Mr. Barry E. Backhaus
Chairman, President and Chief Executive Officer
First Federal Savings Bank of Siouxland
329 Pierce Street
Sioux City, Iowa  51101-1411

Dear Mr. Backhaus:

         This letter sets forth the agreement between First Federal Savings Bank
of Siouxland ("First Federal" or the "Bank"), subsidiary of First Federal
Bankshares, M.H.C., Sioux City, Iowa ("Bankshares" or the "Mutual Holding
Company"), and RP Financial, LC. ("RP Financial"), whereby the Bank has engaged
RP Financial to prepare the written document and financial projections
reflecting the post-conversion activities of the Bank in conjunction with the
public stock offering of shares of common stock of First Federal and the
contemporaneous cash acquisition of Mid-Iowa Financial Corp., Newton, Iowa
("Mid-Iowa Financial").

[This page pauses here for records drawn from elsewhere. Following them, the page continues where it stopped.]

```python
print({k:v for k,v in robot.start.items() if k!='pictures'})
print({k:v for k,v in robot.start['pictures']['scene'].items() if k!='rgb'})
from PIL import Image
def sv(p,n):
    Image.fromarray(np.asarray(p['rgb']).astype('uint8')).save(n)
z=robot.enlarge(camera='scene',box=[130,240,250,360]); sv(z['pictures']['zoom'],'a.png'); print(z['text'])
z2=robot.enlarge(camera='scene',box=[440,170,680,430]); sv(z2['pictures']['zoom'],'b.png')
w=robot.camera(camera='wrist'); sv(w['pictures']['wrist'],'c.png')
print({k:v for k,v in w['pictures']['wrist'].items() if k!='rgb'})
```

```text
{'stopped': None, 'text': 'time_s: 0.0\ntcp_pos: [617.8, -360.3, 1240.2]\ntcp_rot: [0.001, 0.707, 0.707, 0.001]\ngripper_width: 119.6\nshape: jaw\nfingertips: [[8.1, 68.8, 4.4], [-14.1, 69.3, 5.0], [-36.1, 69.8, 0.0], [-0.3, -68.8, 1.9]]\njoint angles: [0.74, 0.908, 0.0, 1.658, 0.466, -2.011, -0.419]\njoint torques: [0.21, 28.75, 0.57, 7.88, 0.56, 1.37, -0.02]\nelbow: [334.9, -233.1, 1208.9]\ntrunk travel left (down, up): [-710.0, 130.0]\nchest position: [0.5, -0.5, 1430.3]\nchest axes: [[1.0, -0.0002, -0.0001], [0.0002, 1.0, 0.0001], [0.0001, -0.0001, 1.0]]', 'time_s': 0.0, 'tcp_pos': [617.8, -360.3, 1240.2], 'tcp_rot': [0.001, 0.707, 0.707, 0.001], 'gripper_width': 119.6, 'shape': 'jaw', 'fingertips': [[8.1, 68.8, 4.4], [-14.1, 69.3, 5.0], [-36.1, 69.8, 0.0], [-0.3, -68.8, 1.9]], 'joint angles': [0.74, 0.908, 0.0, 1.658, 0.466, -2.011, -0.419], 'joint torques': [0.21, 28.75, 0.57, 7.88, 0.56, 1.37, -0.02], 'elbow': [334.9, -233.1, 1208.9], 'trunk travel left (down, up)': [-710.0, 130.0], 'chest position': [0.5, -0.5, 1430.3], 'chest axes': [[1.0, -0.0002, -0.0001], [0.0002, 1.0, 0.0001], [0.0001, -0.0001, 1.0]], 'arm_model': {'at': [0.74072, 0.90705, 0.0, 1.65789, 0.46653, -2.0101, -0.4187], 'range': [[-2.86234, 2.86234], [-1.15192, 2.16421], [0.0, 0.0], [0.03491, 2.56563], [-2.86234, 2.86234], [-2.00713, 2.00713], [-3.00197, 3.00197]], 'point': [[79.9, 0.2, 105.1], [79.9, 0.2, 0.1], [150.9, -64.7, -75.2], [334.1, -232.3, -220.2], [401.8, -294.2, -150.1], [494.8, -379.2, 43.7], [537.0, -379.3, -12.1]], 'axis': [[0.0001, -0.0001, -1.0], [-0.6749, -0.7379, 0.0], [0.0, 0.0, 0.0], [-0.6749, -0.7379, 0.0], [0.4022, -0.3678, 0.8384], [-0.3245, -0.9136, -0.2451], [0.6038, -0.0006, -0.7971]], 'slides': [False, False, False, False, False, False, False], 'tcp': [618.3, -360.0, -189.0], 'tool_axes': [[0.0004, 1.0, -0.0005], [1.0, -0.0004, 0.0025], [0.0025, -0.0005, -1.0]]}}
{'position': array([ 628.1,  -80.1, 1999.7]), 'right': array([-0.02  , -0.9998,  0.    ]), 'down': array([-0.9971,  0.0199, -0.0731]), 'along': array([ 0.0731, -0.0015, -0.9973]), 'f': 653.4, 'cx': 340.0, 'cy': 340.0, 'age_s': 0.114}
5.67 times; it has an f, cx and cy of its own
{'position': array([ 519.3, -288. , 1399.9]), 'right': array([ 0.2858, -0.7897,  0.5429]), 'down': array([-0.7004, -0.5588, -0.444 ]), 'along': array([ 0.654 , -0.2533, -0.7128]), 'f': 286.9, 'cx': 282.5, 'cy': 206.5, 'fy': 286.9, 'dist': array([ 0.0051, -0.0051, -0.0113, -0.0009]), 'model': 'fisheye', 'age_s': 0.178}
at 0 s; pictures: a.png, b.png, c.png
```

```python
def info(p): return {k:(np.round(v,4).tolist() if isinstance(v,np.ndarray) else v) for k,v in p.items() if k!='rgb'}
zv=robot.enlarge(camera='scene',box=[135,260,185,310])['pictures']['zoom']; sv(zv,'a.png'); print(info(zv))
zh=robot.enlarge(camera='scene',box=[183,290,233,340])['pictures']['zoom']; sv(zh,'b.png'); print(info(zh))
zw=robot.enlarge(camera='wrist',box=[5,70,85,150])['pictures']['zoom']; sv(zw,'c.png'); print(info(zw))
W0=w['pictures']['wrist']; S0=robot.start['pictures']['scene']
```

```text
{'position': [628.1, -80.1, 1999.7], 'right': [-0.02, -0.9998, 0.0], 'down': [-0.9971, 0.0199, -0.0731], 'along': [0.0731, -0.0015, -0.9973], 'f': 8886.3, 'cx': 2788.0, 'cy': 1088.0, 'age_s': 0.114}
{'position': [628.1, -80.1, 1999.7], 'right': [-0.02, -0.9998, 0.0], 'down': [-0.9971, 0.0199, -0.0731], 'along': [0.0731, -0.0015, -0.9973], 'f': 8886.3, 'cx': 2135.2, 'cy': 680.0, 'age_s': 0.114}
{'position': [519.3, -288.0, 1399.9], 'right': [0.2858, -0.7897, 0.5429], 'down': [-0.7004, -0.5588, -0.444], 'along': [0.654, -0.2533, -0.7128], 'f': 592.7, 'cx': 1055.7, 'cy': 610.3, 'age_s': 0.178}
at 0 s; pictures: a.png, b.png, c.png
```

These services are described in greater detail below.


DESCRIPTION OF PROPOSED SERVICES

         RP Financial's business planning services will include the following
areas: (1) determining the Bank's current financial and operating condition,
business strategies and anticipated future strategies, both currently and
incorporating the merger transaction; (2) quantifying the impact of business
strategies, incorporating the use of offering proceeds; (3) preparing detailed
financial projections on a quarterly basis for a period of at least three fiscal
years to reflect the impact of selected business strategies, the use of offering
proceeds and the merger transaction; (4) preparing the written business plan
document which conforms with applicable regulatory guidelines, including a
description of the use of offering proceeds, post-merger operations and how the
convenience and needs of the community will be addressed; and (5) preparing the
detailed schedules of the capitalization and inter-company cash flows.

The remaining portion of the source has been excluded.